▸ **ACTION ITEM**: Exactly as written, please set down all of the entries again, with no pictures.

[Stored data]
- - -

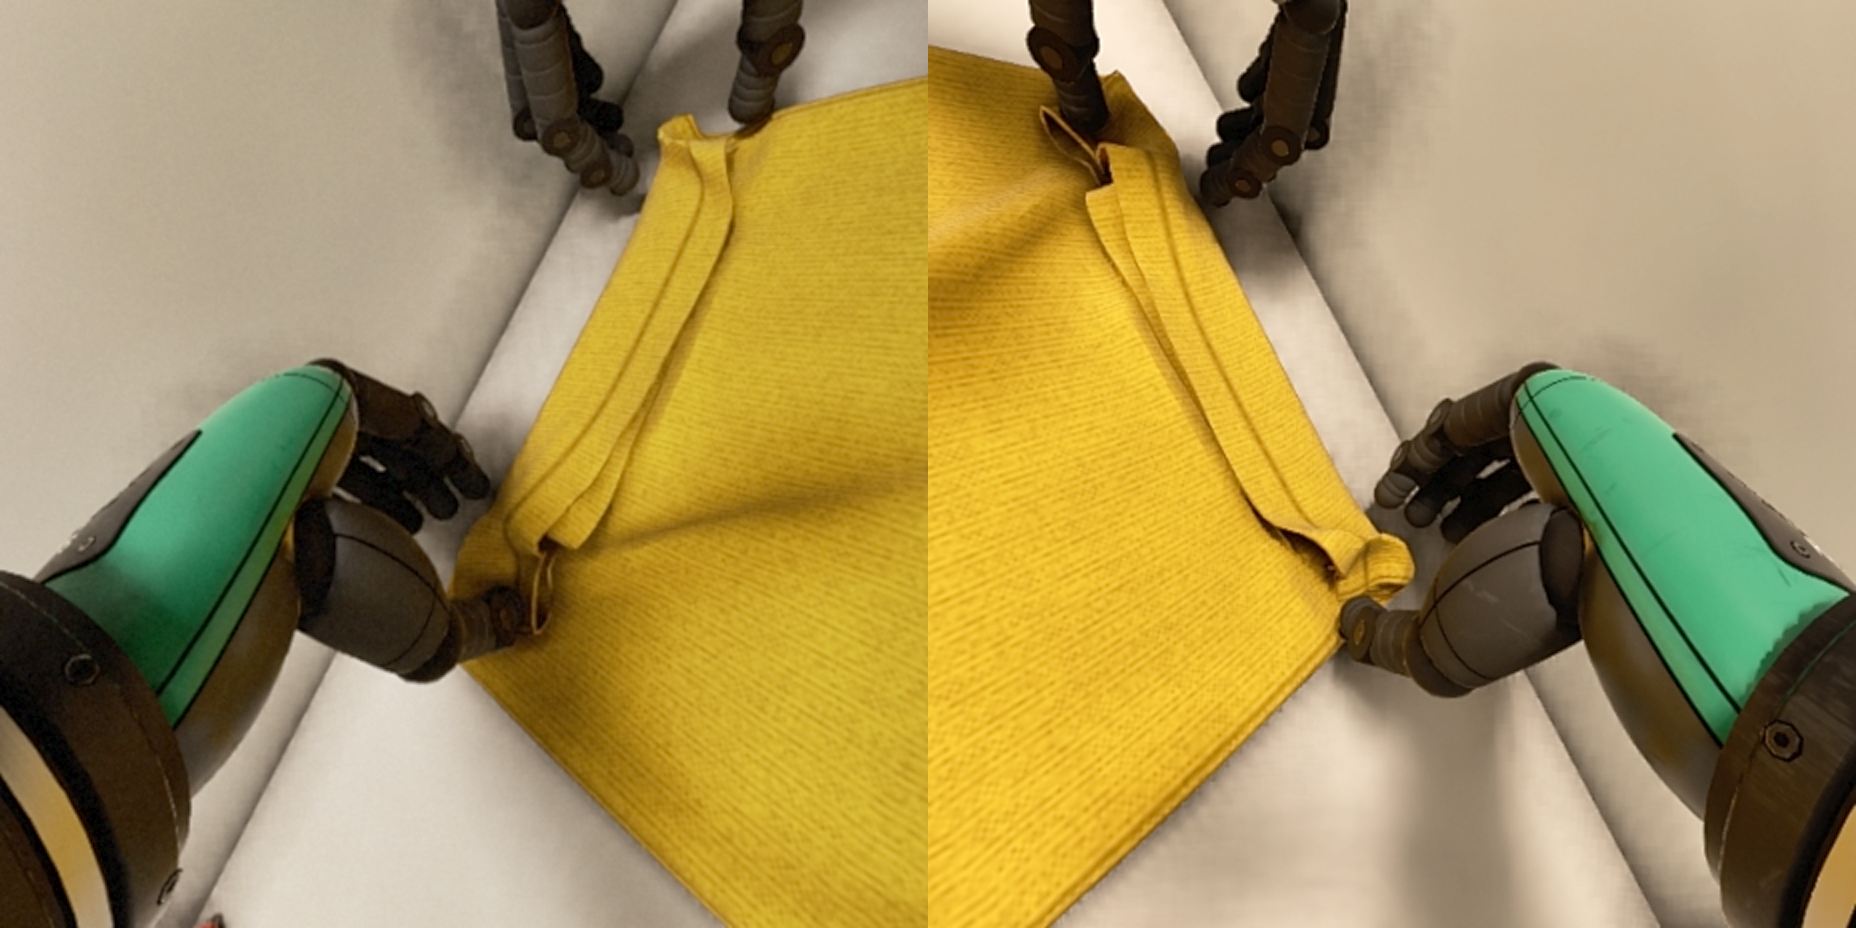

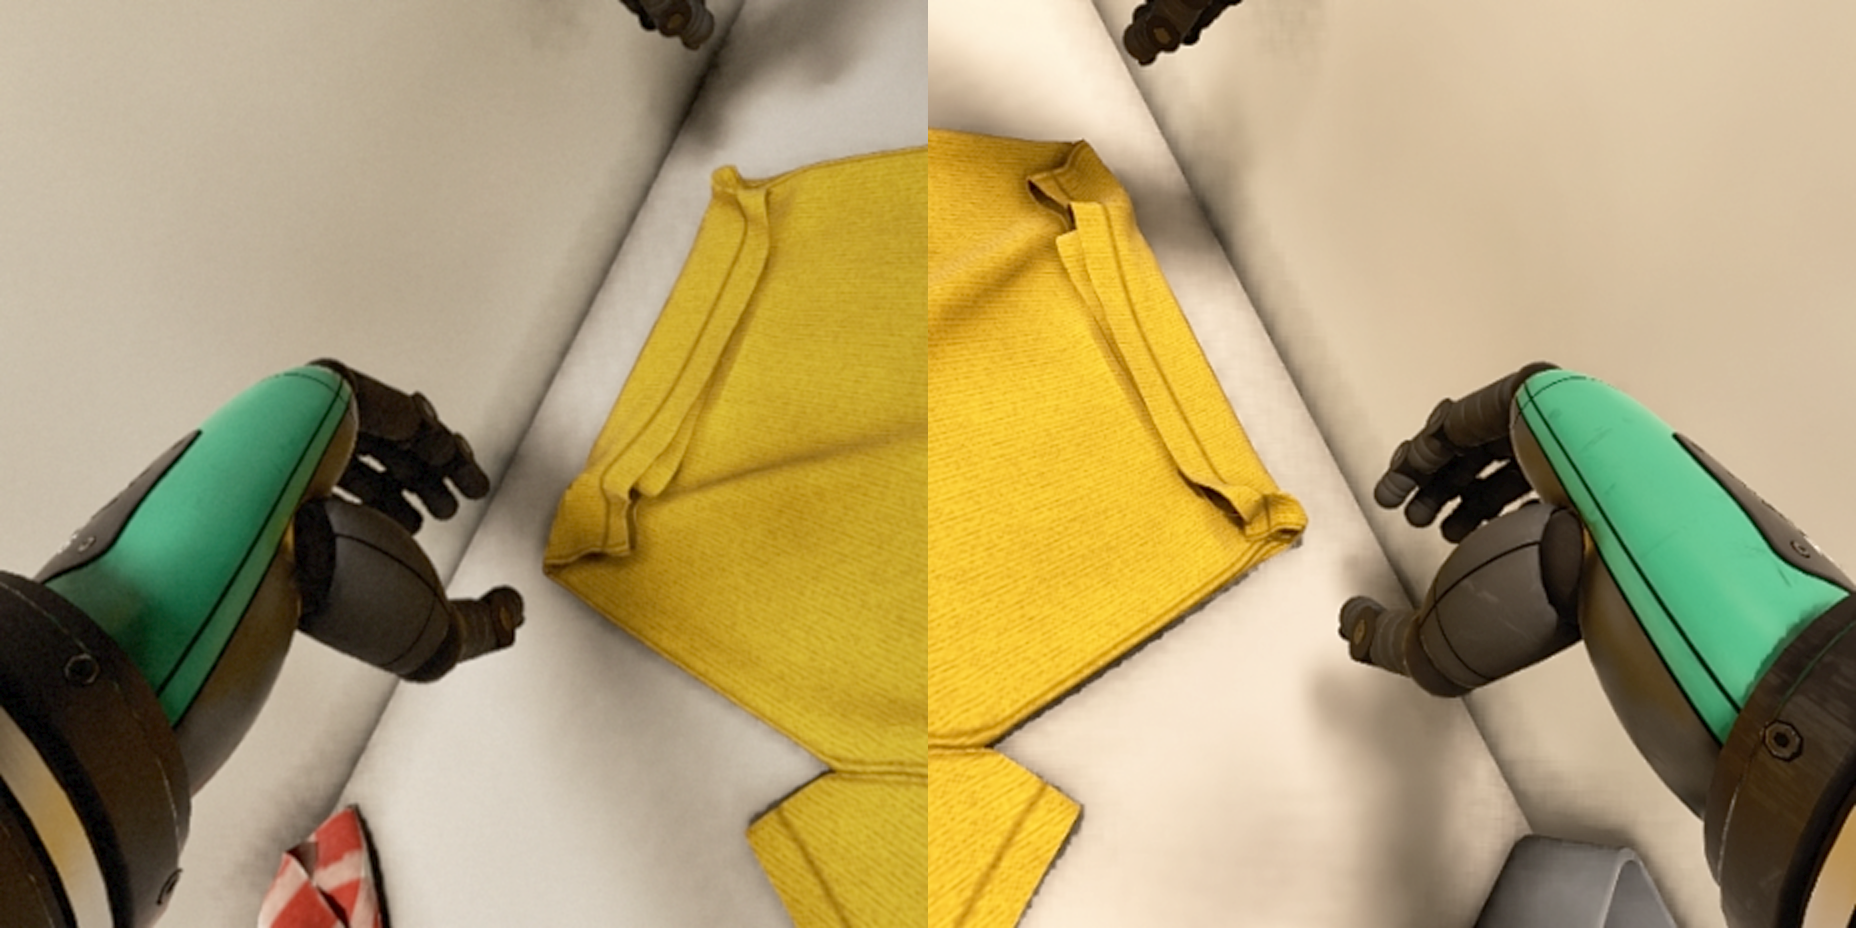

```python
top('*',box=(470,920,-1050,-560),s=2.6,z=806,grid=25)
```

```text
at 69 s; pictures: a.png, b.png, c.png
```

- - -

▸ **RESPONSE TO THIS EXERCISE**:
```python
top('*',box=(470,920,-1050,-560),s=2.6,z=806,grid=25)
```

```text
at 69 s; pictures: a.png, b.png, c.png
```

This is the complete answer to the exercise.